Илья мучительно пытался вспомнить то, о чем он думал непосредственно перед тем, как провалился в сон. Что-то ведь было важное, связанное с дядей Крюком и Борщевским. Но, как он ни старался, ничего не выходило.
Вернувшись домой, Илья снова завалился спать и продрых без задних ног до самого вечера. Разбудил его Аяврик – кот, желавший закусить, нежно покусывал хозяина за ухо. Пришлось встать и плестись на кухню. Он как раз доставал из холодильника еду для кота, как зазвонил телефон. На сей раз на проводе был Аарон Исаакович Кацнельсон, ушедший на пенсию легендарный судмедэксперт.
– Как хорошо, Илья Евгеньевич, – произнес старик нараспев, – что я вас застал! А то пытался связаться с Михаилом Федоровичем, но его супруга сказала, что он уехал на рыбалку и вернется не раньше вечера воскресенья. Причем мобильный с собой не взял.
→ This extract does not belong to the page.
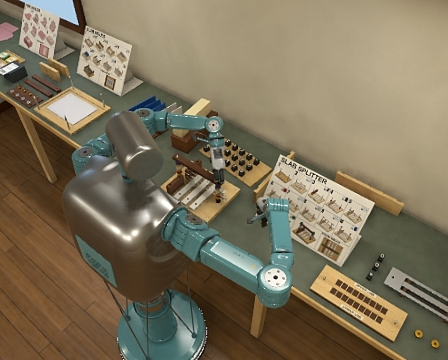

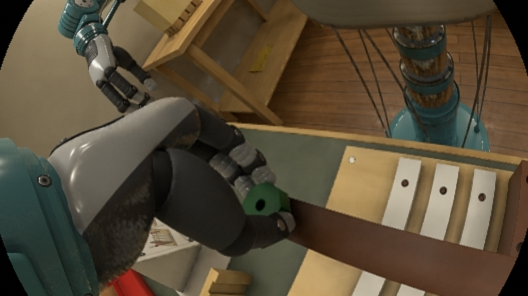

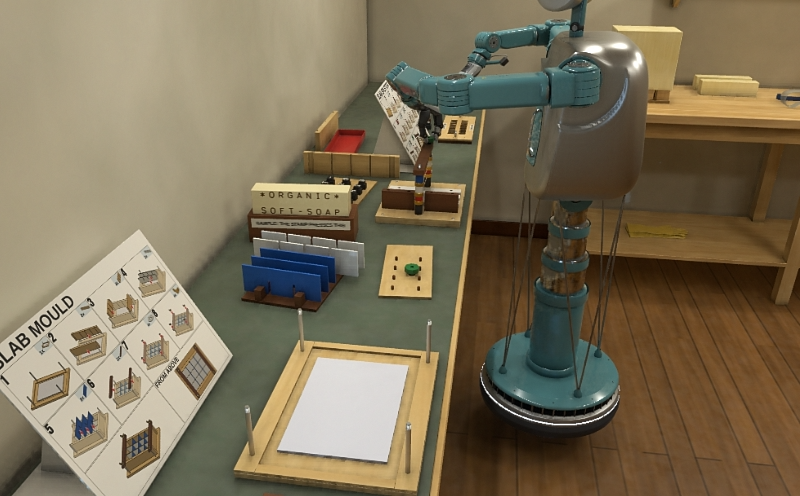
Понимаю, что мешаю отдыхать, однако я был бы чрезвычайно вам признателен, если бы вы подъехали сейчас в морг. Да, я здесь. У меня имеются сведения, которые, как я предполагаю, могут вас заинтересовать.
Илья знал, что Аарон Исаакович просто так никогда не стал бы звонить и заявлять, что у него имеются важные сведения. Но если Кацнельсон все же побеспокоил в выходной, значит, он обладает поистине сенсационной информацией.
Морг располагался недалеко от большого больничного комплекса, некогда гордости Заволжска, однако в последние годы пришедшего в запустение. Илья подошел к двухэтажному зданию из красного кирпича, нажал кнопку звонка и услышал трезвон, разнесшийся по пустому зданию. Дверь ему через несколько секунд отворил молодой патологоанатом. Парень был одет по-летнему, а на плече у него висел рюкзак. Пропуская Илью внутрь, он вежливо попрощался со стариком-экспертом, который тоже возник на пороге – в светло-зеленом рабочем комбинезоне. Руки Кацнельсона облегали резиновые перчатки в кровавых разводах.
– И вам всего наилучшего, Димочка! – пропел Аарон Исаакович. – Передавайте от меня сердечный привет вашей супруге!
Когда дверь за молодым патологоанатомом закрылась, Кацнельсон профессиональным жестом снял резиновые перчатки, бросил их в ведро и, качая головой, произнес:
– Вот, лето сейчас, пора отпусков, и у нас катастрофически не хватает сотрудников. Поэтому пришлось мне тряхнуть стариной.
Впрочем, он явно кокетничал – Аарон Исаакович жить не мог без своей работы и наверняка был рад тому, что его попросили на время вернуться.